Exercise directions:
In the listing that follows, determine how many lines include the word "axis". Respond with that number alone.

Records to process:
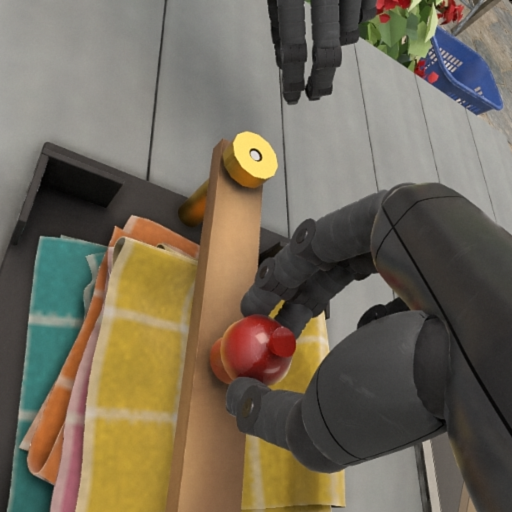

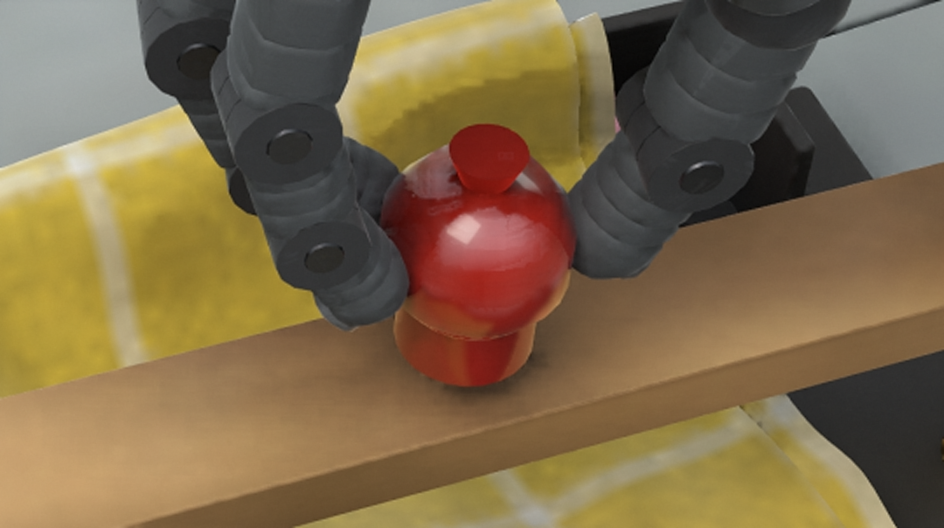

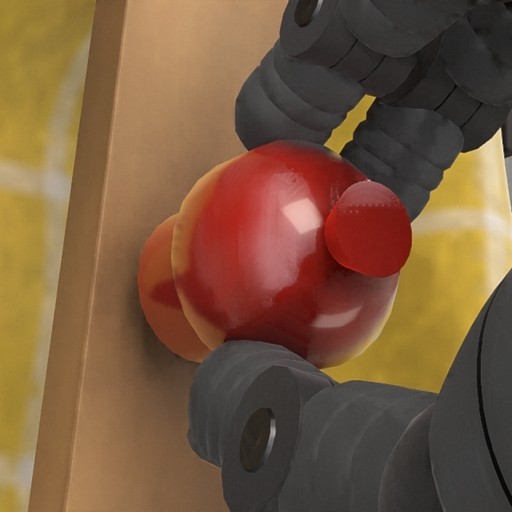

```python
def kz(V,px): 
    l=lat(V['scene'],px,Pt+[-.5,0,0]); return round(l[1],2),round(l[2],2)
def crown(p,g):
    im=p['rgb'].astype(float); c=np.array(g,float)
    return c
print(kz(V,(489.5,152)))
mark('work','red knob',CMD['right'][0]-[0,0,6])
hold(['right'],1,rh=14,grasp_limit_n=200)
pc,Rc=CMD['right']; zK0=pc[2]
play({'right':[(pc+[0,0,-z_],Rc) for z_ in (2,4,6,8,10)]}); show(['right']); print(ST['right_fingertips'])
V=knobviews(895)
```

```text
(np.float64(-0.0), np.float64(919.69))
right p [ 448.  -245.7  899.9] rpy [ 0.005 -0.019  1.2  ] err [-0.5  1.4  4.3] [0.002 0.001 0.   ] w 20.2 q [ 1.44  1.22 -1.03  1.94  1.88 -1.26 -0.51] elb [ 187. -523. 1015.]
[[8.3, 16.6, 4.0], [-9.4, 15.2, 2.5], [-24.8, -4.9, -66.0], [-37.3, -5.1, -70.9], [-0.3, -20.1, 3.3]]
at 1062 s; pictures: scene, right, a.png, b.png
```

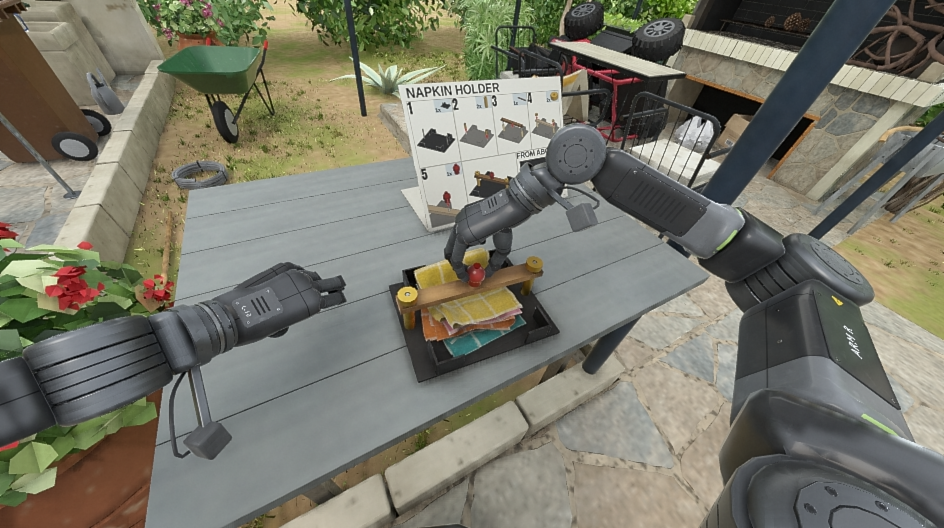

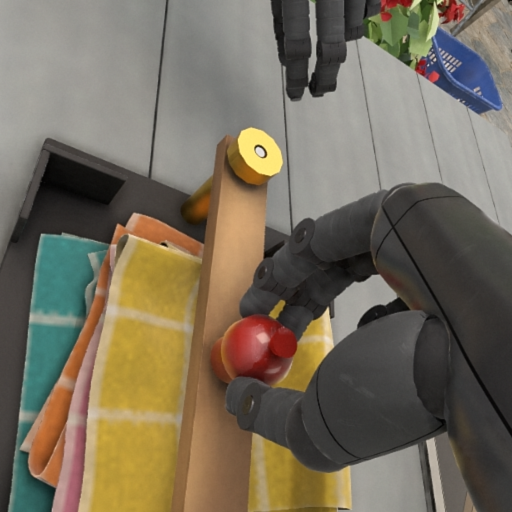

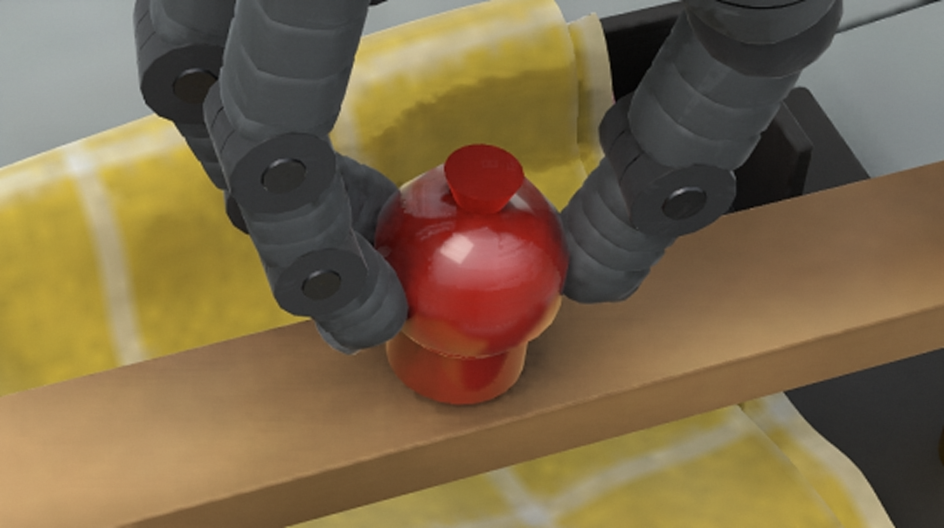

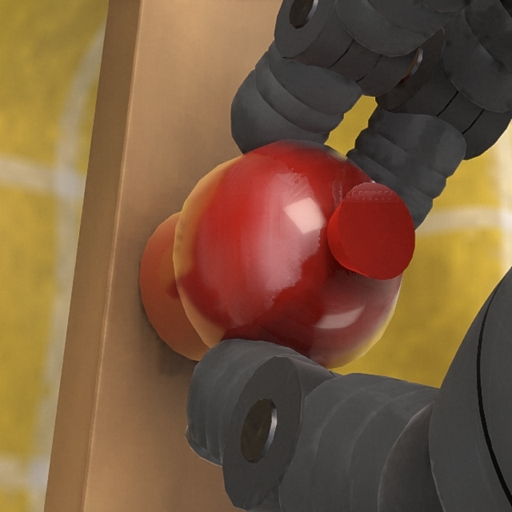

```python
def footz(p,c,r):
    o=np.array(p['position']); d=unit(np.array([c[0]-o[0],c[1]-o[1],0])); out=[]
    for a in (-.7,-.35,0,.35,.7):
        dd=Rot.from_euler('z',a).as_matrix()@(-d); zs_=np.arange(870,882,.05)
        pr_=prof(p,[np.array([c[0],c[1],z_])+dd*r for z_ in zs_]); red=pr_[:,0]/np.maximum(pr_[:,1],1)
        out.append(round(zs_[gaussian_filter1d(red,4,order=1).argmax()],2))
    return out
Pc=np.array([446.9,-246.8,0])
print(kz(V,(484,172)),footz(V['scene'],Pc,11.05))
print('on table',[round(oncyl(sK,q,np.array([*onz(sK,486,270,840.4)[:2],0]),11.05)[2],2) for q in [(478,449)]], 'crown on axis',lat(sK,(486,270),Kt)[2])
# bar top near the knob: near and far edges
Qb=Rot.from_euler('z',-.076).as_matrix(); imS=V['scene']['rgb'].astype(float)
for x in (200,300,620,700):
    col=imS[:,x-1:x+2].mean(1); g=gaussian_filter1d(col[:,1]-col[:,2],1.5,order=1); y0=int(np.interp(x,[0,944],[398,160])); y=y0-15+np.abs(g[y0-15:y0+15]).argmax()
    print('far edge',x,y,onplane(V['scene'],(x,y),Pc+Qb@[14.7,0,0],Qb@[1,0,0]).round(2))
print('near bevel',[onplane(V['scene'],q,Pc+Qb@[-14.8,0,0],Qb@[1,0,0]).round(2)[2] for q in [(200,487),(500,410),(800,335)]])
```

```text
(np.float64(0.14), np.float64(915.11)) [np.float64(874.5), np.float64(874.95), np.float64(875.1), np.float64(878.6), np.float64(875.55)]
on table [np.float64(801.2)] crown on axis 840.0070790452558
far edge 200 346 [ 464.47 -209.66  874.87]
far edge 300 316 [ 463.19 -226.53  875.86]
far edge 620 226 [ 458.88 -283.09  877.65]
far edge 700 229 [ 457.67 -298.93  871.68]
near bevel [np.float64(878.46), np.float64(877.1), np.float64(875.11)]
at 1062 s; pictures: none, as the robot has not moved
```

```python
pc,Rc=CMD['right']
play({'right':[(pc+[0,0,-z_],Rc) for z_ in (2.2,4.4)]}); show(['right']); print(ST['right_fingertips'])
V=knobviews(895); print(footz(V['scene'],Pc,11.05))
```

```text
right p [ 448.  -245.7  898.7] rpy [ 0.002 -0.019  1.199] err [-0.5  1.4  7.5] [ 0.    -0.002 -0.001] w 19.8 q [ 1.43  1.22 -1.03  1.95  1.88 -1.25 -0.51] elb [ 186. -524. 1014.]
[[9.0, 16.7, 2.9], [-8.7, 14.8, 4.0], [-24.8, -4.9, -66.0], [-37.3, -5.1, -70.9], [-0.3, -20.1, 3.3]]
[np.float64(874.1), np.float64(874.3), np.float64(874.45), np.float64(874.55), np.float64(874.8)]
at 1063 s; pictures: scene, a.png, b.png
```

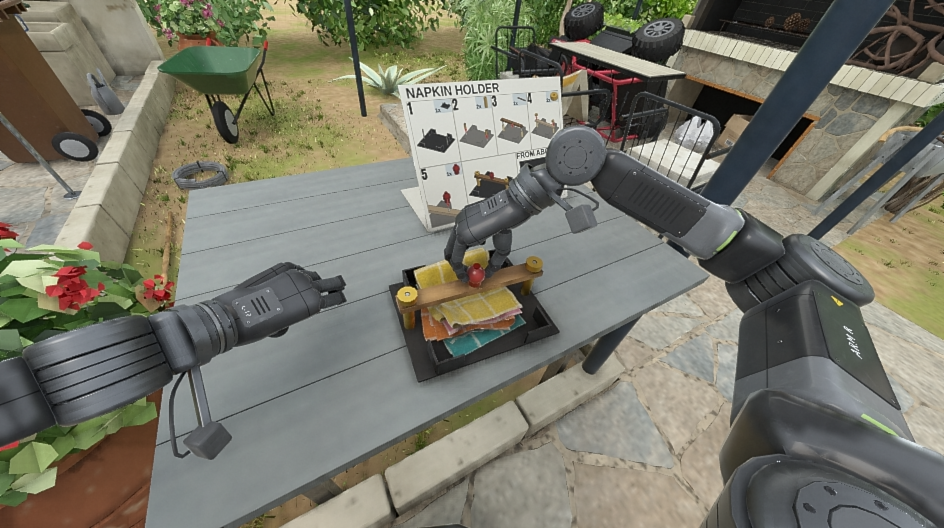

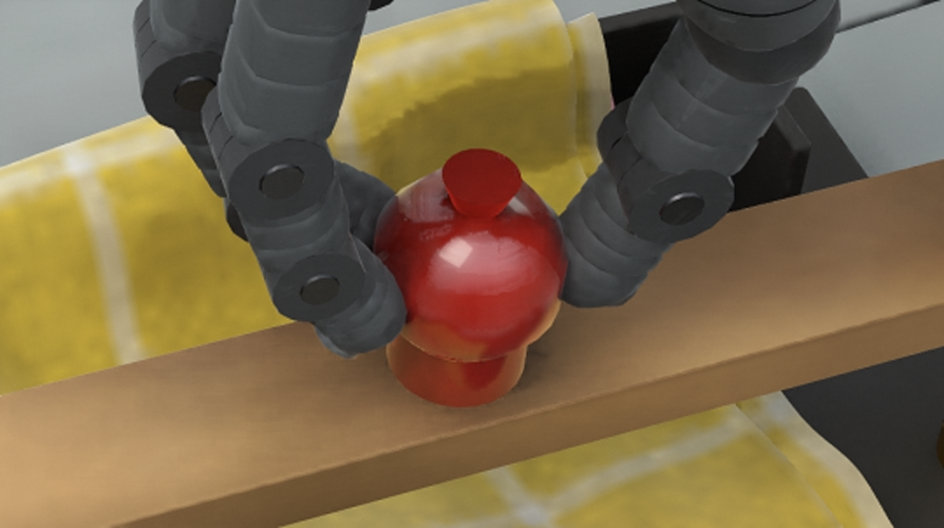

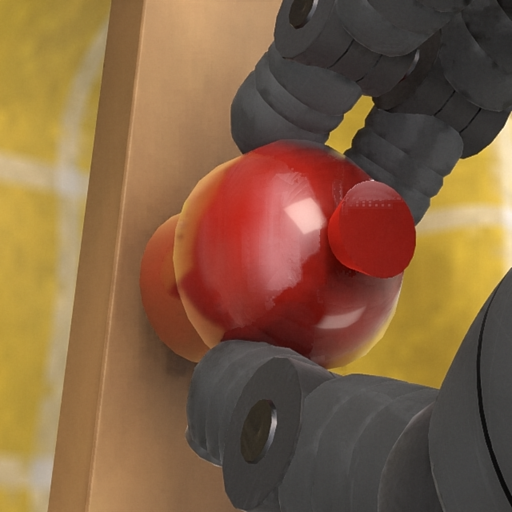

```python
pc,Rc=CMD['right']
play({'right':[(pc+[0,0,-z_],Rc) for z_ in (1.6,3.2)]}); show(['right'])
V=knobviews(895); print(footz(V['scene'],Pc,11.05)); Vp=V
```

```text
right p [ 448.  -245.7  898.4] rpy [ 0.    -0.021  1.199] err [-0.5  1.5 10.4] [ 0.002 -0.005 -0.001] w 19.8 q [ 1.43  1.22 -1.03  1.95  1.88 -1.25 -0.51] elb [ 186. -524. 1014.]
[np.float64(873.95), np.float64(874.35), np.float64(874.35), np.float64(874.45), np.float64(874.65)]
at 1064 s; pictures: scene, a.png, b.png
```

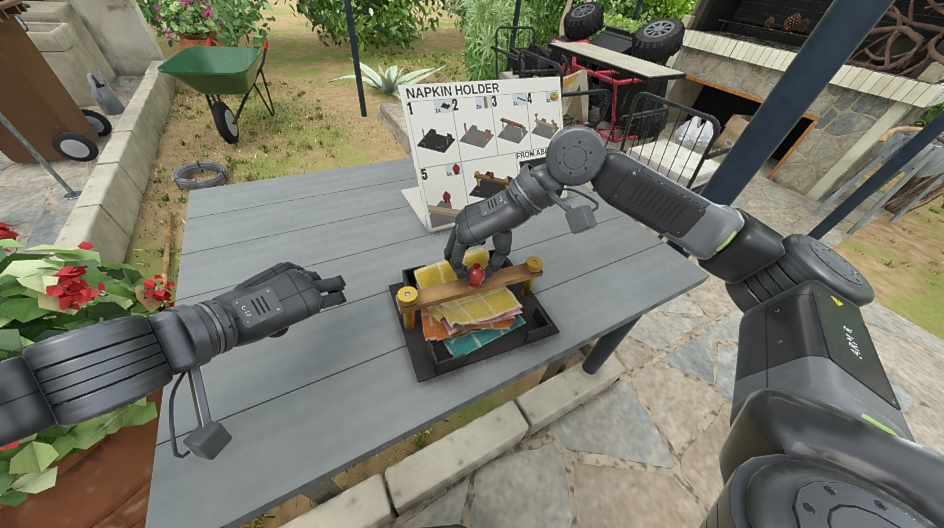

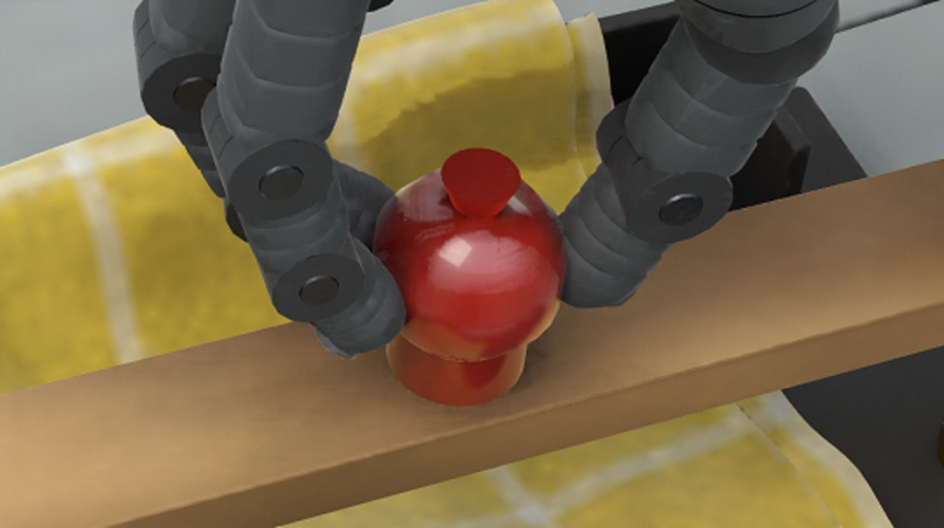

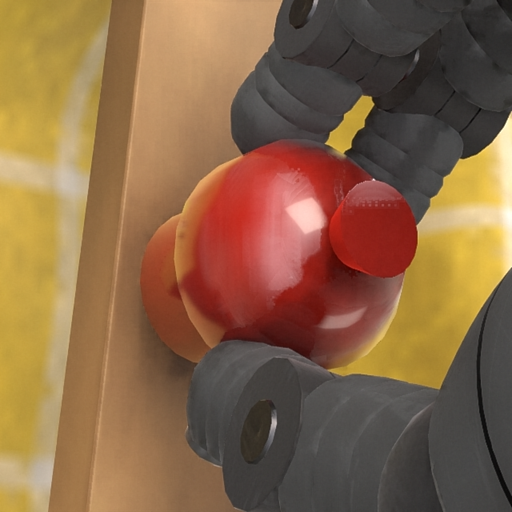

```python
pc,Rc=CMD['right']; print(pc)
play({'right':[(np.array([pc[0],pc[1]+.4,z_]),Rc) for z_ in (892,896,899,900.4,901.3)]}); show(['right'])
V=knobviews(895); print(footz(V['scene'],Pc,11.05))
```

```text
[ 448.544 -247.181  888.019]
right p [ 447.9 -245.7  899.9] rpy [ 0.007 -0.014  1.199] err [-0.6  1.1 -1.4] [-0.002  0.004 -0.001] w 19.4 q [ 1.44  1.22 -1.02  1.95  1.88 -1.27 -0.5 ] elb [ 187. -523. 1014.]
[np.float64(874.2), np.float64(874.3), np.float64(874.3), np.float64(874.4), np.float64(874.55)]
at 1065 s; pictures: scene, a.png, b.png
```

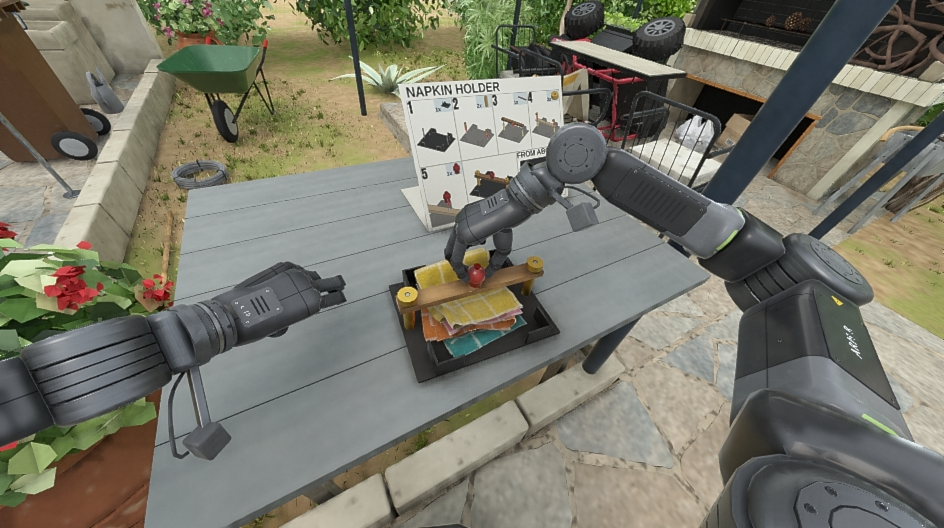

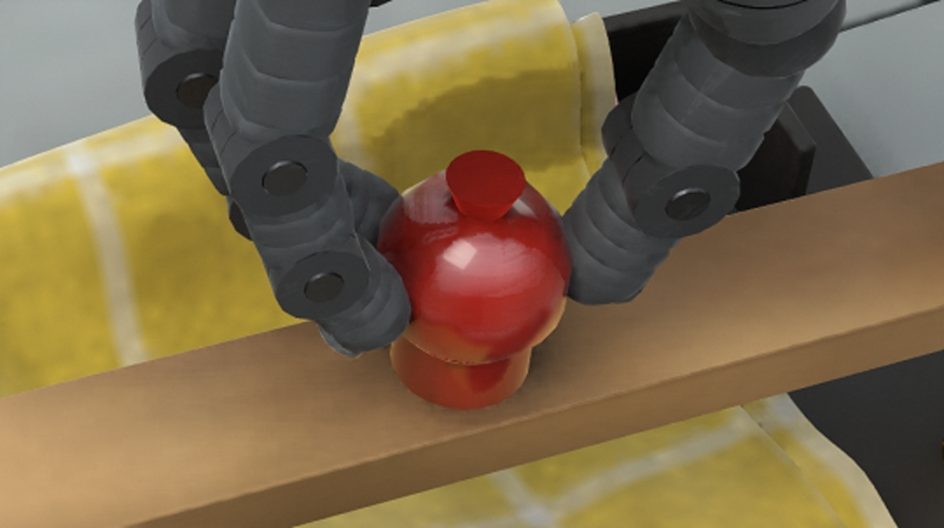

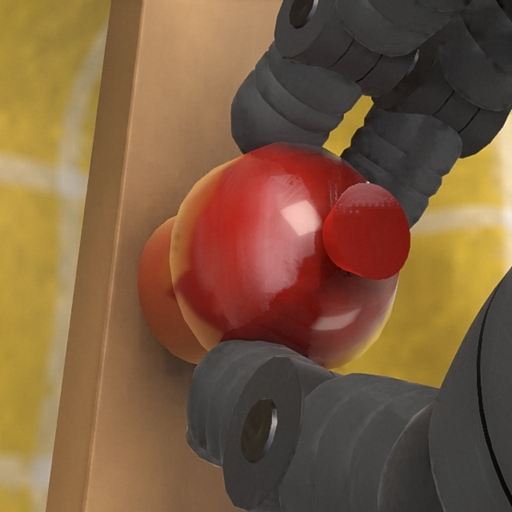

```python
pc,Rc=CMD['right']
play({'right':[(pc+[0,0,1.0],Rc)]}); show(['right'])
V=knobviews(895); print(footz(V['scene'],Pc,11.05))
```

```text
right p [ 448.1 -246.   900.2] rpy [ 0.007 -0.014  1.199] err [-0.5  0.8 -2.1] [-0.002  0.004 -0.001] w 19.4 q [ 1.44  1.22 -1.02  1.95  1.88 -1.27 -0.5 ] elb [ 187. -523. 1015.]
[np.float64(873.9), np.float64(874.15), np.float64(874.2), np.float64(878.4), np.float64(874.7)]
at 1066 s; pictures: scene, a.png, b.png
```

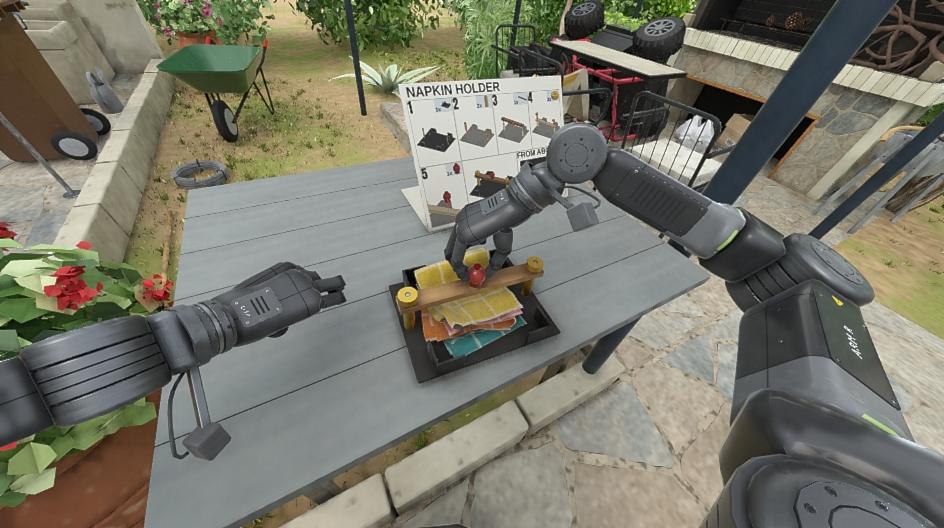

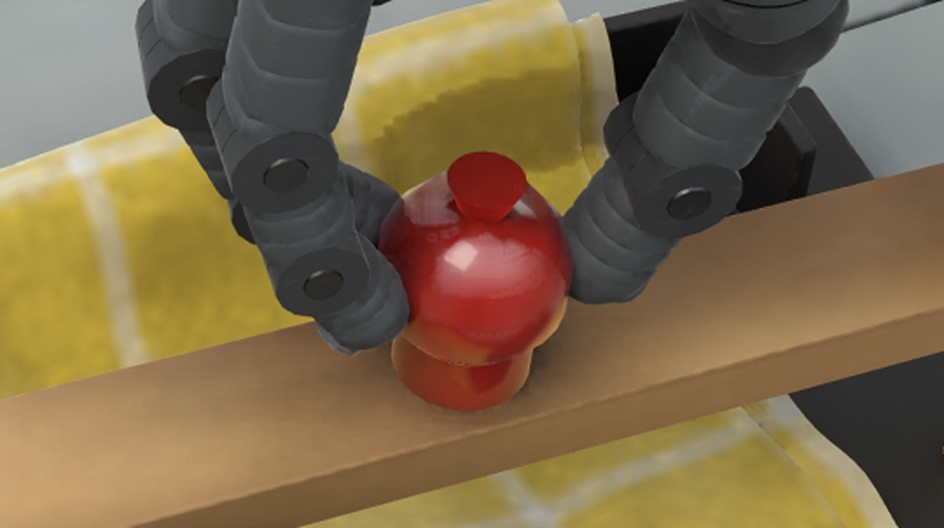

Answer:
2